Letting Kilpatrick Enterprise contractors skate creates moral hazard

So Tony Soave says all those delicious bribes he allegedly paid the Kilpatrick Enterprise weren’t bribes in the traditional sense but extortion payments.

You will forgive me if I can’t muster the sympathy to even play the world’s smallest violin for Soave’s misfortune.

Whatever the power dynamic of the Soave-Kilpatrick relationship, Soave made out pretty well on the deal--just like all the other businessmen who allegedly paid into the Kilpatrick Enterprise. Soave had special access to multimillion dollar public contracts in exchange for the vulgar trinkets that the Kilpatricks craved—basketball tickets, leased SUVs, and airplane rides. Seriously, if the alleged arrangement between Kilpatrick and Soave was extortion, please, someone extort me.

As heartwarming as a federal Kilpatrick conviction would be, I’m seriously wondering when the clowns who kept the Kilpatrick Civic Fund flush will find themselves taking group showers in a men’s penal colony.

It really doesn’t matter if Kilpatrick extorted the bribes or if they were freely given as a cost of doing business, everyone had a choice in the matter: Pay and play or sit out the rigged game and run your business with integrity.

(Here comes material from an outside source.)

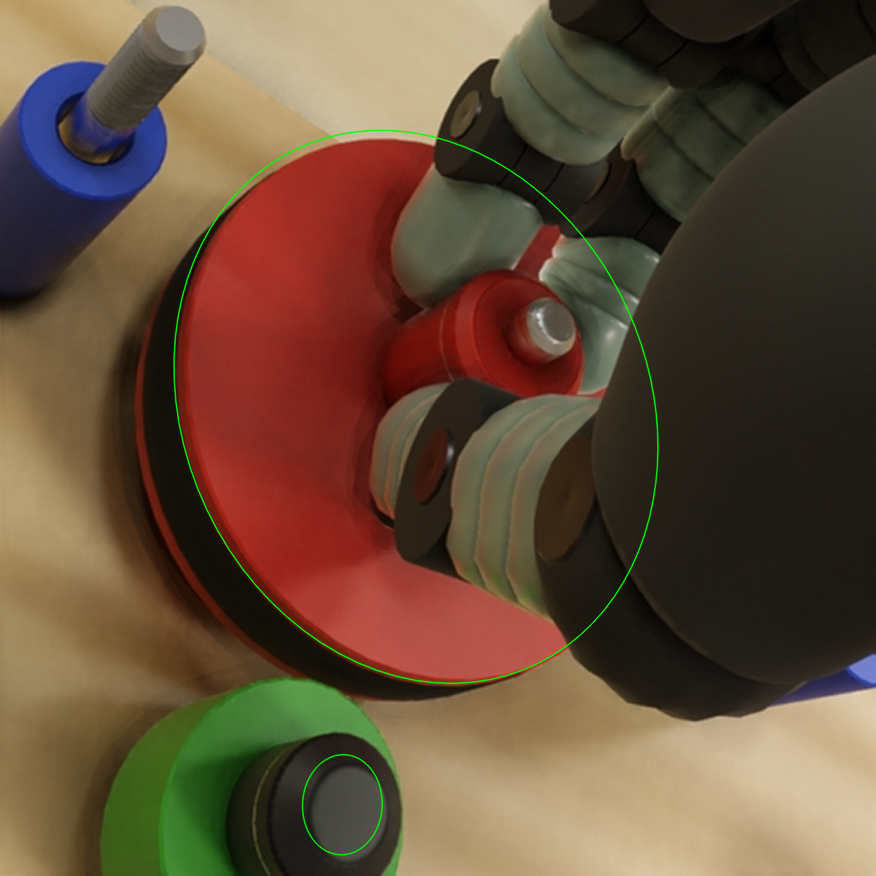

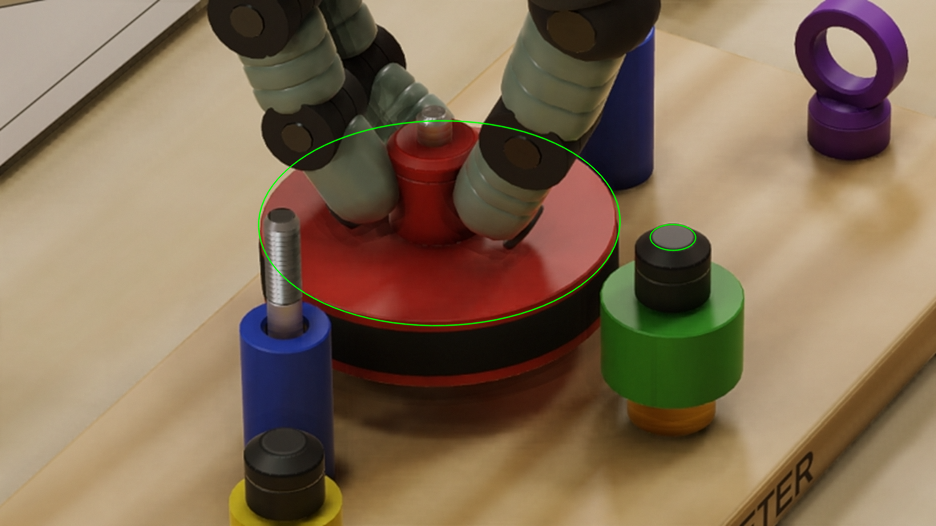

Those who allegedly paid and played were allowed to circumvent a bidding process that is supposed to ensure every qualified bidder has an honest shot at winning public work. The process is also supposed to ensure that taxpayers receive the best possible work from public contractors at the most efficient price.

Guys like Soave cheated their honest competition and helped screw the taxpayers. Even if, Karl Kado-like saint that he is, Soave didn’t pad his city contracts or fold-in the extortion/bribes as a business expense, the Kilpatrick Enterprise indictment certainly alleges others did. Everyone involved in this corrupt bargain is complicit in the gouging of taxpayers.

And look, it’s no surprise the businessmen are getting the plea deals in exchange for cooperation. These guys may be dirty but they aren’t stupid. They know if they tell their tale, the punishment will be light. The Kilpatricks, on the other hand, fully intend to (if convicted) do their time standing up. Theirs is a kind of dull machismo that usually betrays deeper Freudian insecurities. 

Nonetheless, there’s a moral hazard being established here. If you play dirty to get public contracts, this process is essentially saying, the consequences will be minimal. Karl Kado received probation. Soave and others receive an occasional unflattering newspaper article.

Until some contractor actually finds himself at the defendant’s table with Kwame, Bernard, and Bobby, then the lesson is paying to play is always the smart move. Competing for public contracts with integrity is a sucker’s bet.

That’s not exactly justice for everyday Detroit residents and taxpayers.